Die weißen Burgunder: Eleganz und Vielseitigkeit
Auxerrois – weich und zugänglich
Auxerrois ist eine natürliche Kreuzung aus Pinot und Heunisch und zeichnet sich durch frühe Reife und moderate Säure aus.
Profil
Mild, weich und harmonisch
Aromen von Birne, Melone und gelbem Apfel
Häufig cremige Textur
Vor allem in Baden, der Pfalz und an der Mosel etabliert sich Auxerrois zunehmend als eigenständige Qualitätssorte.

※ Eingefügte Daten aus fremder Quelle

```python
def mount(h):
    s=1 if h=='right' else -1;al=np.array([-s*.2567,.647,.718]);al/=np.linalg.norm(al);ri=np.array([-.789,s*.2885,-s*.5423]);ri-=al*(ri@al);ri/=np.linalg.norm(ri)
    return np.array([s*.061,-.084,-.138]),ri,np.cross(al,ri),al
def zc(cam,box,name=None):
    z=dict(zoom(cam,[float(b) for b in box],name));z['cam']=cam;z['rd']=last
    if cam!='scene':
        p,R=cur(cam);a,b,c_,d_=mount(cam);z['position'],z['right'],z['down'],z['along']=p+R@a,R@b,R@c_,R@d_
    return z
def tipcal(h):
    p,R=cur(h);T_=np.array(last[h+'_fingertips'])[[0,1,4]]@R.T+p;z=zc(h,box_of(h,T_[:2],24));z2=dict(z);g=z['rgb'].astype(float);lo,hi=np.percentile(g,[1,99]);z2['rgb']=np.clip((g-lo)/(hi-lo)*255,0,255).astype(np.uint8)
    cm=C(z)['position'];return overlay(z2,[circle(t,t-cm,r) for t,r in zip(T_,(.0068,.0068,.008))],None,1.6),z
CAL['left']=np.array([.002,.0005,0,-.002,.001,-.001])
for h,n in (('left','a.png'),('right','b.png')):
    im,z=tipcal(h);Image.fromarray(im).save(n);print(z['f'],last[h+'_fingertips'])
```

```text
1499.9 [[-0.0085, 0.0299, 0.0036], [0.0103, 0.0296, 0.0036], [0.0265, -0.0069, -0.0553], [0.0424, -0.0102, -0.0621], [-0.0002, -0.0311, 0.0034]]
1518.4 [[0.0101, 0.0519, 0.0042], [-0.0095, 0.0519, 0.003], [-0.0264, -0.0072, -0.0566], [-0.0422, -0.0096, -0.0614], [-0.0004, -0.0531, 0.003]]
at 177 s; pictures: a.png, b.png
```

Weißburgunder (Pinot Blanc) – der vielseitige Klassiker
Weißburgunder steht für feine Struktur und große stilistische Bandbreite.
Profil
Frische, elegante Säure
Aromen von Apfel, Zitrus und Nuss
Vom Sommerwein bis zum komplexen Barrique-Wein
Grauburgunder (Pinot Gris) – kraftvoll und beliebt
Als Mutation des Spätburgunders liefert Grauburgunder körperreiche, vielseitige Weine.
Profil
Mittlere bis kräftige Struktur
Aromen von reifer Birne, Quitte, Nuss
Stilistisch von frisch bis opulent
Chardonnay – internationales Format mit Terroircharakter
Chardonnay hat sich in Deutschland als Premiumsorte etabliert, besonders auf kalkreichen Böden.
Profil
Zitrus- und Apfelaromen bis hin zu exotischen Noten
Bei Holz- und Hefelagerung: Brioche, Vanille, Butter
Großes Reifepotenzial
Die roten Burgunder: Finesse, Struktur und Herkunft
Spätburgunder (Pinot Noir) – das Aushängeschild
Spätburgunder ist Deutschlands wichtigste Rotweinsorte und international anerkannt.
Profil
Feine Tannine, elegante Säure
Aromen von Kirsche, Himbeere, Erdbeere
Komplex, lagerfähig, terroirgeprägt
Frühburgunder – die rare Spezialität
Frühburgunder ist eine früh reifende Mutation des Spätburgunders und deutlich seltener.
Profil
Dichter, farbintensiver als Spätburgunder
Aromen von dunklen Beeren, Pflaume und Gewürzen
Weiche Tannine, früher zugänglich
Besonders an der Ahr und in Rheinhessen gepflegt.
Schwarzriesling (Pinot Meunier) – der unterschätzte Burgunder
Pinot Meunier, in Deutschland Schwarzriesling genannt, ist eine Mutation des Spätburgunders und bekannt als Champagner-Rebsorte.
Profil
Fruchtbetont und weich
Aromen von Kirsche, roten Beeren und Pflaume
Weniger tanninreich, früh trinkreif
In Württemberg besonders verbreitet, zunehmend auch für hochwertige Sekte genutzt.
Die Burgundersorten stehen heute für den qualitativen Aufstieg vieler deutscher Weinregionen. Ihre gemeinsame genetische Herkunft verbindet sie, doch ihre stilistische Vielfalt reicht von frisch und filigran bis kraftvoll und komplex. Mit wachsender Erfahrung im Umgang mit Standort, Ertragsmanagement und Holzfassausbau entstehen zunehmend charakterstarke Herkunftsweine, die international Beachtung finden.